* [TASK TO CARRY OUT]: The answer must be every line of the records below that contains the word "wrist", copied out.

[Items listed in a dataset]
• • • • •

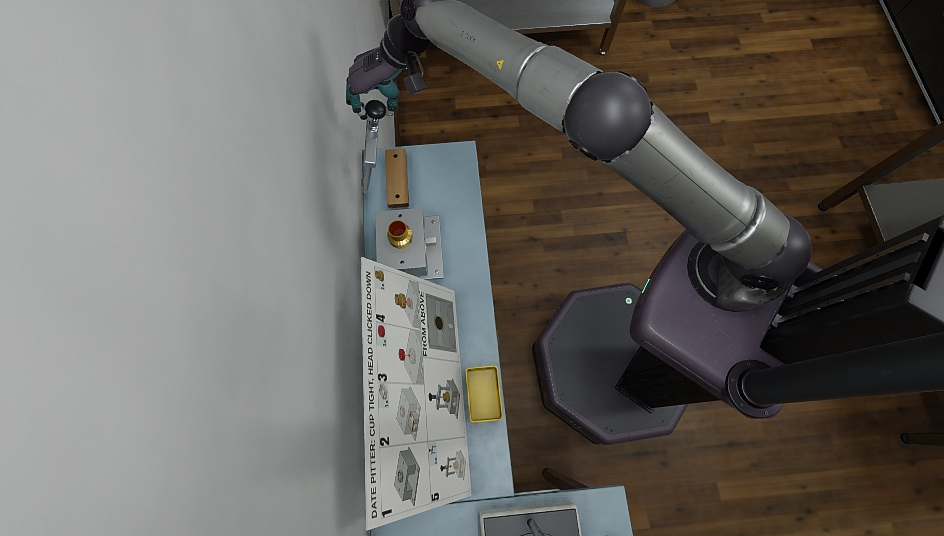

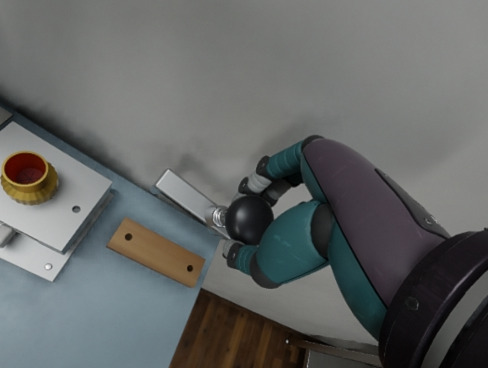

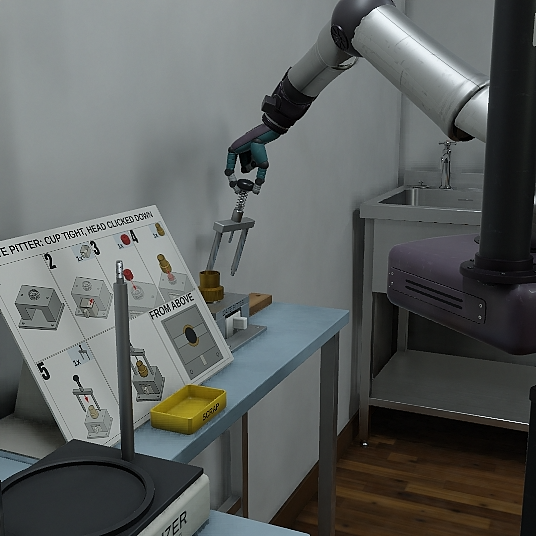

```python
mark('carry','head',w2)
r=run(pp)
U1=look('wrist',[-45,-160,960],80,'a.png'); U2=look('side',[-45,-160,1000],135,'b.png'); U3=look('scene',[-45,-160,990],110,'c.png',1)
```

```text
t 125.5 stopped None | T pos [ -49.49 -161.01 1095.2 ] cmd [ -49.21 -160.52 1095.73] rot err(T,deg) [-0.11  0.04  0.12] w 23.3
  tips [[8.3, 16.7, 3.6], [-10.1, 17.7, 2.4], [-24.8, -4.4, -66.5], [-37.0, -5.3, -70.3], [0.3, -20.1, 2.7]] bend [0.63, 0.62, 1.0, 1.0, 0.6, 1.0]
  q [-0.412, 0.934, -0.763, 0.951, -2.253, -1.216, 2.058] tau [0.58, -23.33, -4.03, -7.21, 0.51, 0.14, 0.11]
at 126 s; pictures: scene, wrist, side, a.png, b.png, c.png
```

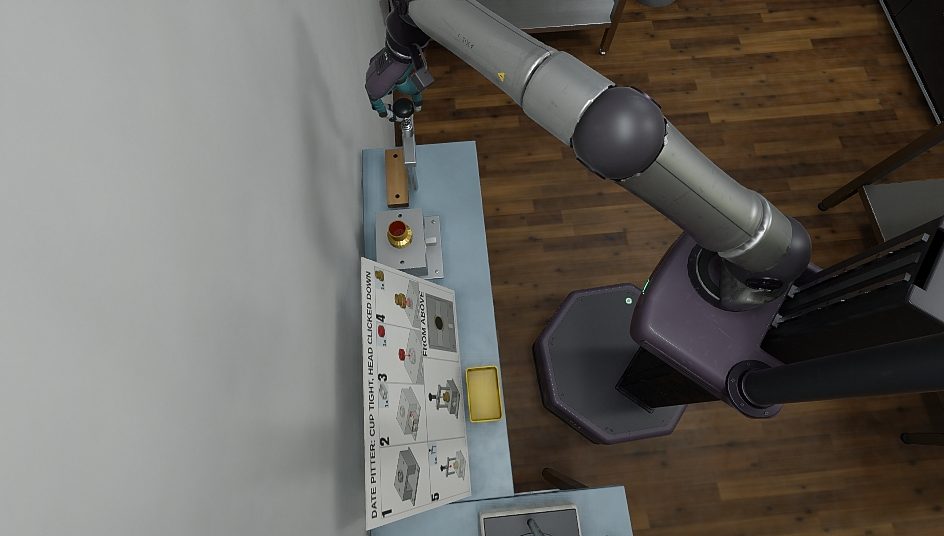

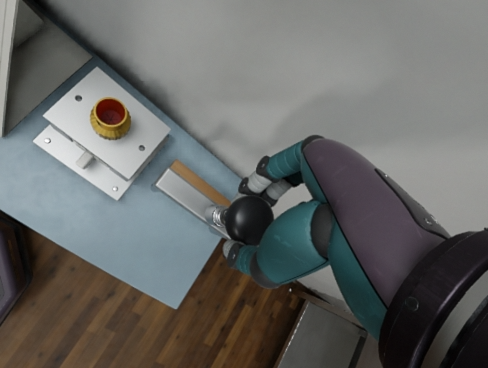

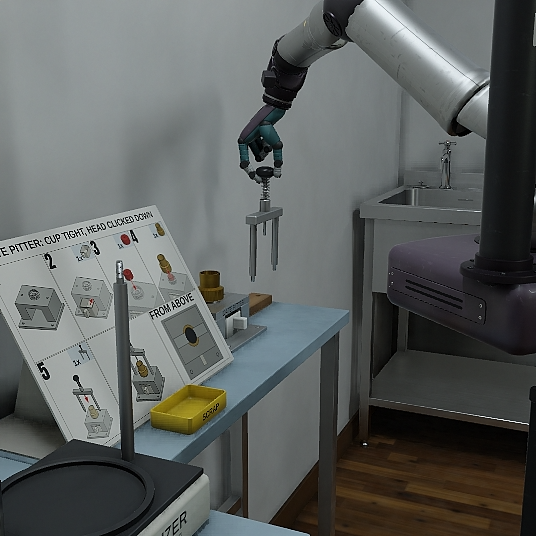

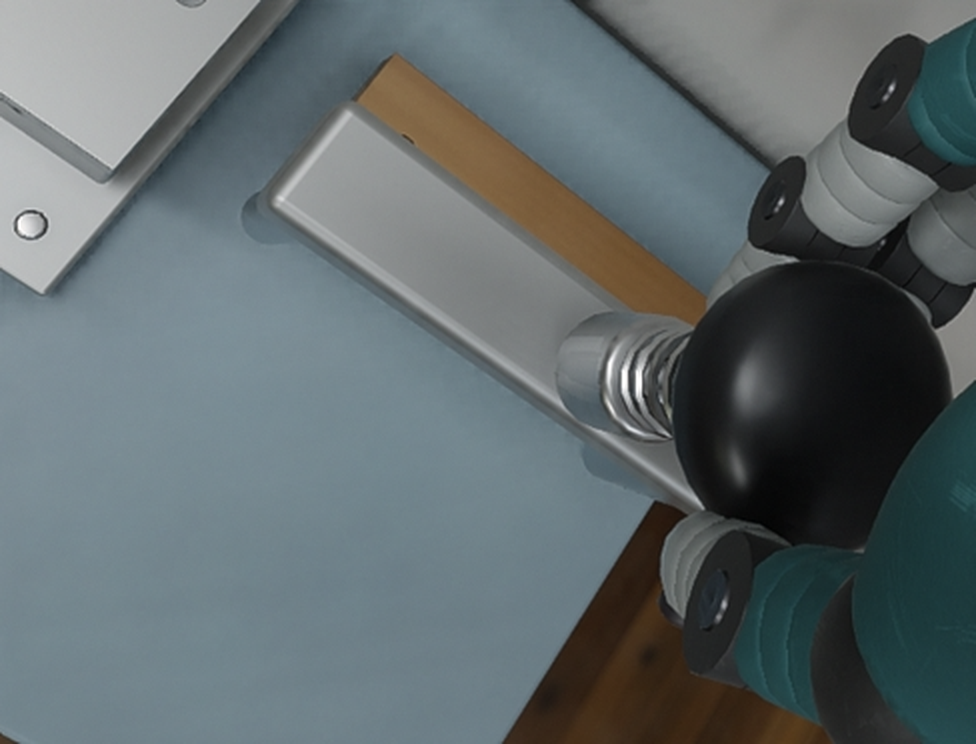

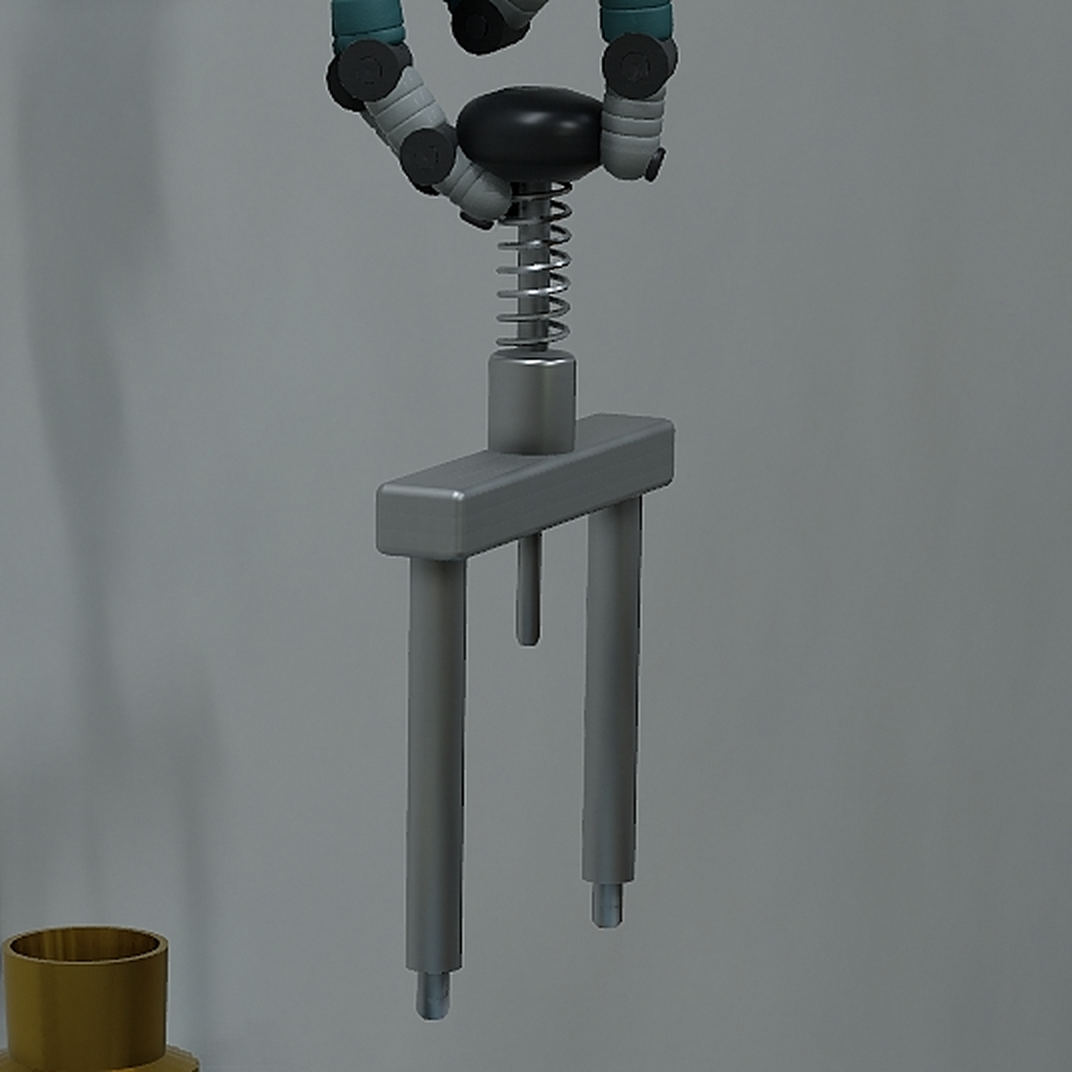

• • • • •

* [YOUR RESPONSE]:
U1=look('wrist',[-45,-160,960],80,'a.png'); U2=look('side',[-45,-160,1000],135,'b.png'); U3=look('scene',[-45,-160,990],110,'c.png',1)
at 126 s; pictures: scene, wrist, side, a.png, b.png, c.png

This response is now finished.